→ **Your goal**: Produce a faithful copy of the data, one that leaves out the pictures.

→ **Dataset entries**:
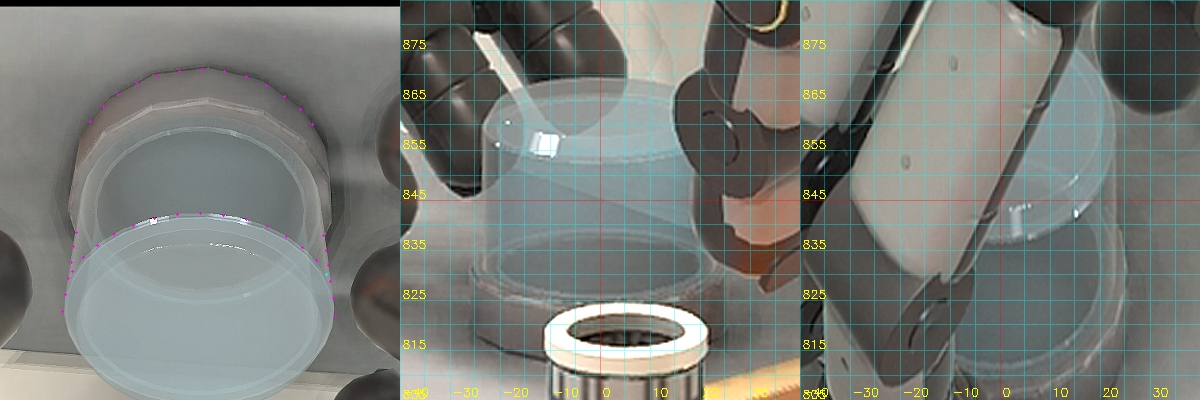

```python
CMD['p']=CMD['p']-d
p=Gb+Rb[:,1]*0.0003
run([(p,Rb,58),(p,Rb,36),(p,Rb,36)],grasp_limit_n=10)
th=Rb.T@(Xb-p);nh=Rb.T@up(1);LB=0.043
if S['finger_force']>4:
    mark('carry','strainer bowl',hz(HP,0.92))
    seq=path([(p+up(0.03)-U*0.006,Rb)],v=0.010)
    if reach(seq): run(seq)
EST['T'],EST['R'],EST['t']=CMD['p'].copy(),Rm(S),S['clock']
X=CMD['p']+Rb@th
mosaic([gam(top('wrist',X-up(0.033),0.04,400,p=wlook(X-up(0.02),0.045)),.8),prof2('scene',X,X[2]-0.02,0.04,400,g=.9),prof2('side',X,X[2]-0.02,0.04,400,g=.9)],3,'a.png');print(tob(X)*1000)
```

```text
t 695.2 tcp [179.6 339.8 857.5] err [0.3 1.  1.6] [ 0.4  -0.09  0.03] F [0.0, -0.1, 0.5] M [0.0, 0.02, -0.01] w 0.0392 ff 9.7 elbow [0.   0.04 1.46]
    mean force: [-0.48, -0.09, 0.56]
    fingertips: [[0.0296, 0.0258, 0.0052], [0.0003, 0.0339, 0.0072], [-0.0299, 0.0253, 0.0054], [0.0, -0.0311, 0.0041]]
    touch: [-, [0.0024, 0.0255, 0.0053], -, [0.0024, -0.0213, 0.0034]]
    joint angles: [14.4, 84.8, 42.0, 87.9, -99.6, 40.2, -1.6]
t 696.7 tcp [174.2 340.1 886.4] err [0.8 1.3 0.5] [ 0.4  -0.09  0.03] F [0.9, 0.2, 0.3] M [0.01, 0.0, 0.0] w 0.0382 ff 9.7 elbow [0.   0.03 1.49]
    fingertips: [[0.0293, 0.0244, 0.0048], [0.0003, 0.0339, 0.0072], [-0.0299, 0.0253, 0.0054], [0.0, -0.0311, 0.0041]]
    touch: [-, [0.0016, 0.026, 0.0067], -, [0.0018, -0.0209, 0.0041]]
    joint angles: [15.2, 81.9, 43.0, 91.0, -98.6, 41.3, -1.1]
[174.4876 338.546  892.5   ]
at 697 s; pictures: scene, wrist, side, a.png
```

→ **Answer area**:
```python
CMD['p']=CMD['p']-d
p=Gb+Rb[:,1]*0.0003
run([(p,Rb,58),(p,Rb,36),(p,Rb,36)],grasp_limit_n=10)
th=Rb.T@(Xb-p);nh=Rb.T@up(1);LB=0.043
if S['finger_force']>4:
    mark('carry','strainer bowl',hz(HP,0.92))
    seq=path([(p+up(0.03)-U*0.006,Rb)],v=0.010)
    if reach(seq): run(seq)
EST['T'],EST['R'],EST['t']=CMD['p'].copy(),Rm(S),S['clock']
X=CMD['p']+Rb@th
mosaic([gam(top('wrist',X-up(0.033),0.04,400,p=wlook(X-up(0.02),0.045)),.8),prof2('scene',X,X[2]-0.02,0.04,400,g=.9),prof2('side',X,X[2]-0.02,0.04,400,g=.9)],3,'a.png');print(tob(X)*1000)
```

```text
t 695.2 tcp [179.6 339.8 857.5] err [0.3 1.  1.6] [ 0.4  -0.09  0.03] F [0.0, -0.1, 0.5] M [0.0, 0.02, -0.01] w 0.0392 ff 9.7 elbow [0.   0.04 1.46]
    mean force: [-0.48, -0.09, 0.56]
    fingertips: [[0.0296, 0.0258, 0.0052], [0.0003, 0.0339, 0.0072], [-0.0299, 0.0253, 0.0054], [0.0, -0.0311, 0.0041]]
    touch: [-, [0.0024, 0.0255, 0.0053], -, [0.0024, -0.0213, 0.0034]]
    joint angles: [14.4, 84.8, 42.0, 87.9, -99.6, 40.2, -1.6]
t 696.7 tcp [174.2 340.1 886.4] err [0.8 1.3 0.5] [ 0.4  -0.09  0.03] F [0.9, 0.2, 0.3] M [0.01, 0.0, 0.0] w 0.0382 ff 9.7 elbow [0.   0.03 1.49]
    fingertips: [[0.0293, 0.0244, 0.0048], [0.0003, 0.0339, 0.0072], [-0.0299, 0.0253, 0.0054], [0.0, -0.0311, 0.0041]]
    touch: [-, [0.0016, 0.026, 0.0067], -, [0.0018, -0.0209, 0.0041]]
    joint angles: [15.2, 81.9, 43.0, 91.0, -98.6, 41.3, -1.1]
[174.4876 338.546  892.5   ]
at 697 s; pictures: scene, wrist, side, a.png
```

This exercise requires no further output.